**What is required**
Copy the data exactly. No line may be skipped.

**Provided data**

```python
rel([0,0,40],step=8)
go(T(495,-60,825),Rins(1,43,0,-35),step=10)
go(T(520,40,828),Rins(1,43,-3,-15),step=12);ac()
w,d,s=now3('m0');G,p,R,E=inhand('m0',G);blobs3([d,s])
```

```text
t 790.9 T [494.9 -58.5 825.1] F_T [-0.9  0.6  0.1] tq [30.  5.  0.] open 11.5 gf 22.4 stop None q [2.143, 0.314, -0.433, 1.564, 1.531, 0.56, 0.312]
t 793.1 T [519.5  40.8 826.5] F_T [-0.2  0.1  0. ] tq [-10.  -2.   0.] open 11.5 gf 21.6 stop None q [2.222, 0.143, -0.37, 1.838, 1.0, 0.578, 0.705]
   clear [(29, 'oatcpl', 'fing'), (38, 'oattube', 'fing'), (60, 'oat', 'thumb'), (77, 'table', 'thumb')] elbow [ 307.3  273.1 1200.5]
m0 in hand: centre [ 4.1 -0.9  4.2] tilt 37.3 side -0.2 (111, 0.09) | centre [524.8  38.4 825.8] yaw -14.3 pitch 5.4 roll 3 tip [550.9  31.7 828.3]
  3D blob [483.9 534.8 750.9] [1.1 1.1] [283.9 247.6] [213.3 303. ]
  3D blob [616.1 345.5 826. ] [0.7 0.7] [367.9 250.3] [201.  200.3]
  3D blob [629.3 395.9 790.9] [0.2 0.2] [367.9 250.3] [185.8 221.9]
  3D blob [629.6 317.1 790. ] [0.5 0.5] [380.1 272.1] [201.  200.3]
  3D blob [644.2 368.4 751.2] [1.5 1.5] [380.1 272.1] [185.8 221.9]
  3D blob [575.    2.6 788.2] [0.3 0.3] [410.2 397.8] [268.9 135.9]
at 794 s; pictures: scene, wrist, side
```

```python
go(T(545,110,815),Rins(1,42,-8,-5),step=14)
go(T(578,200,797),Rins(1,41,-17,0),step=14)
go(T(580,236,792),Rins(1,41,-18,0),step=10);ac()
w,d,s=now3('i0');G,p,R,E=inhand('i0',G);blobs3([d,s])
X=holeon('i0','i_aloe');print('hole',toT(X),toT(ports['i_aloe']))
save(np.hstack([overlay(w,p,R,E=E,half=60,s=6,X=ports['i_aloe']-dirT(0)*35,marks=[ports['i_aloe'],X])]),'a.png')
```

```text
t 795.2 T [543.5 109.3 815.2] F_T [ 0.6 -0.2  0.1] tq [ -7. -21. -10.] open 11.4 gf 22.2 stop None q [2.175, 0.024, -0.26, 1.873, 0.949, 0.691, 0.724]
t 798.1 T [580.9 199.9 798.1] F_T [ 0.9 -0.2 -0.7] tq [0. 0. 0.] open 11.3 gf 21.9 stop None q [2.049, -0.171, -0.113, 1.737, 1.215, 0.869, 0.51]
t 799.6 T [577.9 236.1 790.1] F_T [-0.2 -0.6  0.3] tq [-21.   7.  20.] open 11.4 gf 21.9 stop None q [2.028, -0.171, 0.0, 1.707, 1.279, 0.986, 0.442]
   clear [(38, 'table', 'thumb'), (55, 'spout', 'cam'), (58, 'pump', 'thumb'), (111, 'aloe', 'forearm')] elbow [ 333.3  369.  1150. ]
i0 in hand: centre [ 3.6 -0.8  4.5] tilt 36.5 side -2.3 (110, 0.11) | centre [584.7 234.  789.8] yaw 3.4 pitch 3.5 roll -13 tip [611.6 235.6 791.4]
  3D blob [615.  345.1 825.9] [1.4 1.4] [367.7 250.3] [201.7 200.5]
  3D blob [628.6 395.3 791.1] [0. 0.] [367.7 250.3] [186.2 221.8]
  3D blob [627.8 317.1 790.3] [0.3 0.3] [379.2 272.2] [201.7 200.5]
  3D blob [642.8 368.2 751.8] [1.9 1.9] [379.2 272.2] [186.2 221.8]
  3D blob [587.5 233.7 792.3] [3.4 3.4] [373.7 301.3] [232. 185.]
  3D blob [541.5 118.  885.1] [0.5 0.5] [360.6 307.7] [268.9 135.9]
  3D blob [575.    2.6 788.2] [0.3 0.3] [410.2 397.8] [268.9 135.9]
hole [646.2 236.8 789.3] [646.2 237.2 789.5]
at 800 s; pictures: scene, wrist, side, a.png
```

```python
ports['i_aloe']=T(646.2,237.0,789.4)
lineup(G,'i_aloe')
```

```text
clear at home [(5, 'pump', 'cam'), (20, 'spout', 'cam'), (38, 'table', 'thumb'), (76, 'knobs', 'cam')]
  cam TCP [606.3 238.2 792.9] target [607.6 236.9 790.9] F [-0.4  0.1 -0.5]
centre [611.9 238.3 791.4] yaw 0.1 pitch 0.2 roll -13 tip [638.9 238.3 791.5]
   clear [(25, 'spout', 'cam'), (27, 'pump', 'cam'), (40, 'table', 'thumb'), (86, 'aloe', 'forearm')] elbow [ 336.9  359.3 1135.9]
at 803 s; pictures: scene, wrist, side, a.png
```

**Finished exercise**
```python
rel([0,0,40],step=8)
go(T(495,-60,825),Rins(1,43,0,-35),step=10)
go(T(520,40,828),Rins(1,43,-3,-15),step=12);ac()
w,d,s=now3('m0');G,p,R,E=inhand('m0',G);blobs3([d,s])
```

```text
t 790.9 T [494.9 -58.5 825.1] F_T [-0.9  0.6  0.1] tq [30.  5.  0.] open 11.5 gf 22.4 stop None q [2.143, 0.314, -0.433, 1.564, 1.531, 0.56, 0.312]
t 793.1 T [519.5  40.8 826.5] F_T [-0.2  0.1  0. ] tq [-10.  -2.   0.] open 11.5 gf 21.6 stop None q [2.222, 0.143, -0.37, 1.838, 1.0, 0.578, 0.705]
   clear [(29, 'oatcpl', 'fing'), (38, 'oattube', 'fing'), (60, 'oat', 'thumb'), (77, 'table', 'thumb')] elbow [ 307.3  273.1 1200.5]
m0 in hand: centre [ 4.1 -0.9  4.2] tilt 37.3 side -0.2 (111, 0.09) | centre [524.8  38.4 825.8] yaw -14.3 pitch 5.4 roll 3 tip [550.9  31.7 828.3]
  3D blob [483.9 534.8 750.9] [1.1 1.1] [283.9 247.6] [213.3 303. ]
  3D blob [616.1 345.5 826. ] [0.7 0.7] [367.9 250.3] [201.  200.3]
  3D blob [629.3 395.9 790.9] [0.2 0.2] [367.9 250.3] [185.8 221.9]
  3D blob [629.6 317.1 790. ] [0.5 0.5] [380.1 272.1] [201.  200.3]
  3D blob [644.2 368.4 751.2] [1.5 1.5] [380.1 272.1] [185.8 221.9]
  3D blob [575.    2.6 788.2] [0.3 0.3] [410.2 397.8] [268.9 135.9]
at 794 s; pictures: scene, wrist, side
```

```python
go(T(545,110,815),Rins(1,42,-8,-5),step=14)
go(T(578,200,797),Rins(1,41,-17,0),step=14)
go(T(580,236,792),Rins(1,41,-18,0),step=10);ac()
w,d,s=now3('i0');G,p,R,E=inhand('i0',G);blobs3([d,s])
X=holeon('i0','i_aloe');print('hole',toT(X),toT(ports['i_aloe']))
save(np.hstack([overlay(w,p,R,E=E,half=60,s=6,X=ports['i_aloe']-dirT(0)*35,marks=[ports['i_aloe'],X])]),'a.png')
```

```text
t 795.2 T [543.5 109.3 815.2] F_T [ 0.6 -0.2  0.1] tq [ -7. -21. -10.] open 11.4 gf 22.2 stop None q [2.175, 0.024, -0.26, 1.873, 0.949, 0.691, 0.724]
t 798.1 T [580.9 199.9 798.1] F_T [ 0.9 -0.2 -0.7] tq [0. 0. 0.] open 11.3 gf 21.9 stop None q [2.049, -0.171, -0.113, 1.737, 1.215, 0.869, 0.51]
t 799.6 T [577.9 236.1 790.1] F_T [-0.2 -0.6  0.3] tq [-21.   7.  20.] open 11.4 gf 21.9 stop None q [2.028, -0.171, 0.0, 1.707, 1.279, 0.986, 0.442]
   clear [(38, 'table', 'thumb'), (55, 'spout', 'cam'), (58, 'pump', 'thumb'), (111, 'aloe', 'forearm')] elbow [ 333.3  369.  1150. ]
i0 in hand: centre [ 3.6 -0.8  4.5] tilt 36.5 side -2.3 (110, 0.11) | centre [584.7 234.  789.8] yaw 3.4 pitch 3.5 roll -13 tip [611.6 235.6 791.4]
  3D blob [615.  345.1 825.9] [1.4 1.4] [367.7 250.3] [201.7 200.5]
  3D blob [628.6 395.3 791.1] [0. 0.] [367.7 250.3] [186.2 221.8]
  3D blob [627.8 317.1 790.3] [0.3 0.3] [379.2 272.2] [201.7 200.5]
  3D blob [642.8 368.2 751.8] [1.9 1.9] [379.2 272.2] [186.2 221.8]
  3D blob [587.5 233.7 792.3] [3.4 3.4] [373.7 301.3] [232. 185.]
  3D blob [541.5 118.  885.1] [0.5 0.5] [360.6 307.7] [268.9 135.9]
  3D blob [575.    2.6 788.2] [0.3 0.3] [410.2 397.8] [268.9 135.9]
hole [646.2 236.8 789.3] [646.2 237.2 789.5]
at 800 s; pictures: scene, wrist, side, a.png
```

```python
ports['i_aloe']=T(646.2,237.0,789.4)
lineup(G,'i_aloe')
```

```text
clear at home [(5, 'pump', 'cam'), (20, 'spout', 'cam'), (38, 'table', 'thumb'), (76, 'knobs', 'cam')]
  cam TCP [606.3 238.2 792.9] target [607.6 236.9 790.9] F [-0.4  0.1 -0.5]
centre [611.9 238.3 791.4] yaw 0.1 pitch 0.2 roll -13 tip [638.9 238.3 791.5]
   clear [(25, 'spout', 'cam'), (27, 'pump', 'cam'), (40, 'table', 'thumb'), (86, 'aloe', 'forearm')] elbow [ 336.9  359.3 1135.9]
at 803 s; pictures: scene, wrist, side, a.png
```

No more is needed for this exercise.